Tuesday, August 19, 2008

"The only card excepted there"?

If you've been watching the Olympics along with millions of other viewers you have seen the VISA ads. While some have criticized their focus on American athletes and ending with the tag line "go world", I'm more interested in why they end the commercial with the message "the only card accepted there". Where is a value proposition in that?

The ads are pretty good, evokes pride in American athletes, but I don't think ending with "the only card accepted there" evokes pride or loyalty to VISA. It says to me, we paid enough sponsorship dollars to lock up this venue and trap all customers to using our card. Hum, is that something you want to advertise?

While I can appreciate the economics of sponsoring an event like the Olympics at upwards of $750,000 for 30 seconds, and the economic return they gain by having VISA as the only card earning their transaction fees at the Olympics, I would not advertise that to the consumer. That's not a value proposition for the consumer, that's a business reality.

Wednesday, August 06, 2008

* Letter to Joseph Jaffe * Comments on your recent podcast *

Dear Joseph,

I have been an avid listener to Jaffe Juice/Across the Sound for 2 years now. I believe my first episode was in the 20s or 30s. I wanted to participate in some recent conversations from your podcast.

1. Regarding your partnership with Deliver magazine and the listeners comment about their most recent “conversation starter” attempting to separate themselves for the impact of direct mail on the environment. When you began the sponsorship with USPS, I complexly understood the need to create a business model that made sense for podcasting. However, the “announcer” that delivers the “conversation starter” is anything by conversational. In my opinion their segment is just another form of the “30 second spot”. Advertisers have trained us to tune out the voice over and this is no different. I enjoy your audio comments, your rants, and your guests, but honestly you need to lose the commercial sounding message. If Deliver magazine wants to participate in the conversation, make it a conversation, not a commercial message. Put a real person on that is an expert in their business, in the industry, not a hired voice. I’m quite surprised that you have let this go on as long as you have as I find the segment off message.

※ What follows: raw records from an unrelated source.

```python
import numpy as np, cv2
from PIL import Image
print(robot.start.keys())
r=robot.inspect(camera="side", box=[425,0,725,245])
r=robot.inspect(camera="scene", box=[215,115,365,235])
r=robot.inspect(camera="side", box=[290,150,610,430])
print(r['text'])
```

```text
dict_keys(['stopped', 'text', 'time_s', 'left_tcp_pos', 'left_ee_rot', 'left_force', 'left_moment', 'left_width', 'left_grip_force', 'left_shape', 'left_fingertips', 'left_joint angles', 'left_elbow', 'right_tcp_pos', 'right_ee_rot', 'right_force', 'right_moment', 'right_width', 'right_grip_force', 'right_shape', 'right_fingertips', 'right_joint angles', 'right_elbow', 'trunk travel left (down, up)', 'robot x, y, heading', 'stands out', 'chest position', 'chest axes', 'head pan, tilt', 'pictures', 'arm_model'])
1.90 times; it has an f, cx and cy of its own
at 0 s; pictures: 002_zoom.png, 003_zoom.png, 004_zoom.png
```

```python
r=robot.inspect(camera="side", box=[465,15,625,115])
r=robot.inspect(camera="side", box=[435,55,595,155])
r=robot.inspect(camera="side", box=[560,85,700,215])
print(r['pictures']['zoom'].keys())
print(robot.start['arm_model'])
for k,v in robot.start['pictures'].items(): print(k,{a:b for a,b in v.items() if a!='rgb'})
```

2. Secondly regarding your recent discussion of the Net Promoter Score. First, let me make sure all disclaimers are completed. I’m the CMO of Satmetrix, the co-developer of Net Promoter and an organization that makes it’s living helping companies implement Net Promoter. In your most recent podcast you indicated that “easy to do business with” was the most accurate reflection of loyalty, not NPS. In the original research behind Net Promoter we found “likelihood to recommend” to be strongest correlate to actual customer behavior, with “easy to do business with: coming in at #5. While I get the point that it’s about the experience, doesn’t it make sense that recommendation sets the bar higher than easy to do business with? In your Delta experience, their lack of easy to do business with not only impacted your loyalty, but also your recommendation.

3. On the topic of Delta airlines, I encourage you to be the Jeff Jarvis of the airline industry and take up the battle with Delta. I will sign up for your war against poor customer experience. One way I am considering is to play a portion of your podcast in my module of the Net Promoter Certification training. I teach the closing module of which a portion is to redefine the customer experience for an airline. Funny how we all find that airlines needs this re-engineering but they just can’t seem to do anything about it! You would be amused at some of the experience design our students come up with.

I could “rant” on and on about the topics covered on Jaffe Juice, but a long blog post won’t get read. In summary, I ask that you:

1. Reconsider the delivery of your commercial sponsor more along the tone of a conversation.
2. Reconsider Net Promoter as a measure of both loyalty and word of mouth.
3. Take on Delta airlines and enlist your fan base to fight the war with you. Jeff Jarvis did Dell a big favor, look how far they have come in joining the conversation. Perhaps you could be that helpful to Delta.

I was disappointed to have missed you at WOMMA this year, but I was teaching Net Promoter in London at the time. Hope our paths cross in the future. Let me say explicitly, I recommend Jaffe Juice and Join the Conversation to all marketers. This captures both my loyalty and my positive word of mouth.